Tra le principali caratteristiche delle piante di gelsomino troviamo sicuramente il fatto di aver bisogno di annaffiature piuttosto costanti e frequenti in quel particolare periodo che è compreso tra l’epoca del trapianto e quella in cui si è verificato l’attecchimento. Successivamente a tale periodo, il consiglio migliore da seguire non può che essere quello di mantenere delle annaffiature piuttosto moderate. Il gelsomino si caratterizza per essere una di quelle piante che, anche quando attraversa dei periodi di siccità prolungati, può sopravvivere senza speciali annaffiature. Nel corso delle stagioni primaverili in cui le piogge sono solamente un lontano ricordo per diversi giorni, allora il suggerimento da seguire è quello di provvedere a stimolare la fioritura, cercando di annaffiare in modo irregolare e sporadico il terreno. Dal punto di vista del terreno, è fondamentale sottolineare come le piante di gelsomino si caratterizzano per avere un aspetto piuttosto delicato, che però non rispecchia la loro reale nature, visto che si tratta di specie davvero molto resistenti.
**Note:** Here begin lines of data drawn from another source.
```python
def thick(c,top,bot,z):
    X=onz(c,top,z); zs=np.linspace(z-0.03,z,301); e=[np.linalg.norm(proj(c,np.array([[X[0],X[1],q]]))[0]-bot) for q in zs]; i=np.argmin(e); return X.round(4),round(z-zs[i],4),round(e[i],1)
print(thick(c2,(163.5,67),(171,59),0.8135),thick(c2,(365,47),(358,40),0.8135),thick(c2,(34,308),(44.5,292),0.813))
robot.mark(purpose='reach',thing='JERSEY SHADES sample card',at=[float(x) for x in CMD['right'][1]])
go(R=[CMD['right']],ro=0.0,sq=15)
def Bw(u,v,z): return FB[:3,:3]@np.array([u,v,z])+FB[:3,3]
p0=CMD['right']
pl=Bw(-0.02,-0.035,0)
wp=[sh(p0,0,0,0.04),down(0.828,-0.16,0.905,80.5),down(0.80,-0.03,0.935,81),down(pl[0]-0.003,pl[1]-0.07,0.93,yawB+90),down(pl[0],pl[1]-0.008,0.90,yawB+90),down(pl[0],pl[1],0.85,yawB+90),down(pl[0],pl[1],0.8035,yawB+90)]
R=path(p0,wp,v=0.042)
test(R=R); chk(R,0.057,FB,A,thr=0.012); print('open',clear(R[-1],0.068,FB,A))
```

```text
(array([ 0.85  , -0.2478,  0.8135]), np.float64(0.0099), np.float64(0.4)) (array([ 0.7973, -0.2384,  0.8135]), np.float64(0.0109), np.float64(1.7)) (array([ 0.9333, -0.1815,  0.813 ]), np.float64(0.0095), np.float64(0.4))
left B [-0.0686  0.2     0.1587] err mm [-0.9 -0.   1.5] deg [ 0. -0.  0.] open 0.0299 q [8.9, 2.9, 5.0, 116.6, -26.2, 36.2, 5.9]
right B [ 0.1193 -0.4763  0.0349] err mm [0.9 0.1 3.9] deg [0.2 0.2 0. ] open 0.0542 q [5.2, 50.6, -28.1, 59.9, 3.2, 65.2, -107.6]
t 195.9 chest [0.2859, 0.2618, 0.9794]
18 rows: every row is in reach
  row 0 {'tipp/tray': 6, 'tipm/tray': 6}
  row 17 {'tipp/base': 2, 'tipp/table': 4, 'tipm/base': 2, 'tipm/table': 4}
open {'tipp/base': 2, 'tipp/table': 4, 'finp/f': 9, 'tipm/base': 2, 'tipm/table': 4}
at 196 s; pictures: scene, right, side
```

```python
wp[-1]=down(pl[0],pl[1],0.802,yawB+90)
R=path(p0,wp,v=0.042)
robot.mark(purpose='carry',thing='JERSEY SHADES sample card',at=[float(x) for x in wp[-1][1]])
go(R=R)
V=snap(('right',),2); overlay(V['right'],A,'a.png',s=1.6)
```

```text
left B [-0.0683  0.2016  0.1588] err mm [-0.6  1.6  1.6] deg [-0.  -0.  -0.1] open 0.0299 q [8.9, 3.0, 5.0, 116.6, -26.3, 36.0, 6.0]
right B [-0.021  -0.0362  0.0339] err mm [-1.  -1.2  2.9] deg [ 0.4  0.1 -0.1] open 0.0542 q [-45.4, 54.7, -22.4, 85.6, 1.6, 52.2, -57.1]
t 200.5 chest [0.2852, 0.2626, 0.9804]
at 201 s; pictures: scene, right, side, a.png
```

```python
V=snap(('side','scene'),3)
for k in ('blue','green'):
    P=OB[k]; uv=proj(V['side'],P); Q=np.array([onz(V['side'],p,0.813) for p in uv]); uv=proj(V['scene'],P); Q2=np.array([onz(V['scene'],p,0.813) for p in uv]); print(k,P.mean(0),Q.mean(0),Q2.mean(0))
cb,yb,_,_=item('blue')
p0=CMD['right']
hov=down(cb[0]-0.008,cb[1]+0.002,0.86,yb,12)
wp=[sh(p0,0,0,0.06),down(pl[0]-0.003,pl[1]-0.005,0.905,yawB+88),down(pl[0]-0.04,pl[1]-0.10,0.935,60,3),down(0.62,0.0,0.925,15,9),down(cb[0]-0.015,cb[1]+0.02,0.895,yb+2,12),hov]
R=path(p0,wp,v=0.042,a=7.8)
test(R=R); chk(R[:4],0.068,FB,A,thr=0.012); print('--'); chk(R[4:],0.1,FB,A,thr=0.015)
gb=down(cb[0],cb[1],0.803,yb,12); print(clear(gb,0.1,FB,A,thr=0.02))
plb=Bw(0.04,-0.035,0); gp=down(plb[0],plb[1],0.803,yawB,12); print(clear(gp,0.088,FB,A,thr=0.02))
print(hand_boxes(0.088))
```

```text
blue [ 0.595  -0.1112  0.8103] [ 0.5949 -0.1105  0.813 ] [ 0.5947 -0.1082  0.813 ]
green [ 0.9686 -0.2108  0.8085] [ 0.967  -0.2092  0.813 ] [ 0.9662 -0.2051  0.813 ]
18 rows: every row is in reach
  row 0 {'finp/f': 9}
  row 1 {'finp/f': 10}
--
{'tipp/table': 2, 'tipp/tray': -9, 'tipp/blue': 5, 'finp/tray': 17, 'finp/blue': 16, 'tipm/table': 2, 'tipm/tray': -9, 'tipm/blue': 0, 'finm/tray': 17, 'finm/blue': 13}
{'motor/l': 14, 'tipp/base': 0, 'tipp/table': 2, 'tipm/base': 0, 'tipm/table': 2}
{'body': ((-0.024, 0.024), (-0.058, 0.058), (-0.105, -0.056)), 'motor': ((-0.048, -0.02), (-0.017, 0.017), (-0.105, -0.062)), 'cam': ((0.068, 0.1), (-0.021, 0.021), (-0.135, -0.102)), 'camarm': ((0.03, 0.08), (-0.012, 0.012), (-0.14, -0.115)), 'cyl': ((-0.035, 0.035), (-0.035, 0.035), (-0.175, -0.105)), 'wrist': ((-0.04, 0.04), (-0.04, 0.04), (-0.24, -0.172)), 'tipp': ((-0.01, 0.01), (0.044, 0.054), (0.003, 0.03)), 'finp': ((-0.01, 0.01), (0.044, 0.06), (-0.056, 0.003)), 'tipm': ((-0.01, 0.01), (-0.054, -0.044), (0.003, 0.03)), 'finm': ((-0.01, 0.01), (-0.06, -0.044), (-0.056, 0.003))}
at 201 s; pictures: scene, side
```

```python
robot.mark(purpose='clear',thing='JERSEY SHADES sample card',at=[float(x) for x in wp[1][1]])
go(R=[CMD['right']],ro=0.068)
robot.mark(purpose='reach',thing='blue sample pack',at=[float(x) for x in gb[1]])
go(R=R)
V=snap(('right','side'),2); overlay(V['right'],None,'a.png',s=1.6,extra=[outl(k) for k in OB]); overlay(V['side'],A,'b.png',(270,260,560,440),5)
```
I gelsomini si caratterizzano per essere delle piante che sono in grado di svilupparsi senza particolari problemi in ogni tipologia di terreno: ad ogni modo, bisogna mettere in evidenza come amino crescere all’interno di terreni particolarmente ricchi, ma che siano anche decisamente soffici e soprattutto con un ottimo livello di drenaggio. Un terreno ben drenato, infatti, consente di evitare la formazione di pericolosi ristagni idrici che possono favorire i marciumi radicali.

Proprietà del gelsomino

Il gelsomino è scarsamente utilizzato in erboristeria ed omeopatia, anche se viene usato per curare alcuni sintomi influenzali. L'uso principale degli estratti di gelsomino si ha nell'aromaterapia e per la creazione di cosmetici e profumi femminili. L'olio essenziale di gelsomino, oltre ad aver un potere afrodisiaco, è anche capace di stimolare la psiche inducendo un senso di benessere e di calma in chi lo assume, proprio per questo motivo i suoi estratti vengono consigliati in caso di disturbi d'ansia e depressione. In aromaterapia l'olio essenziale avrebbe l'effetto di portare equilibrio al sistema nervoso, inoltre il suo profumo sembra abbia un effetto riequilibrante per l'apparato riproduttivo femminile, alleviando i dolori mestruali e gli sbalzi d'umore legati alla sindrome premestruale.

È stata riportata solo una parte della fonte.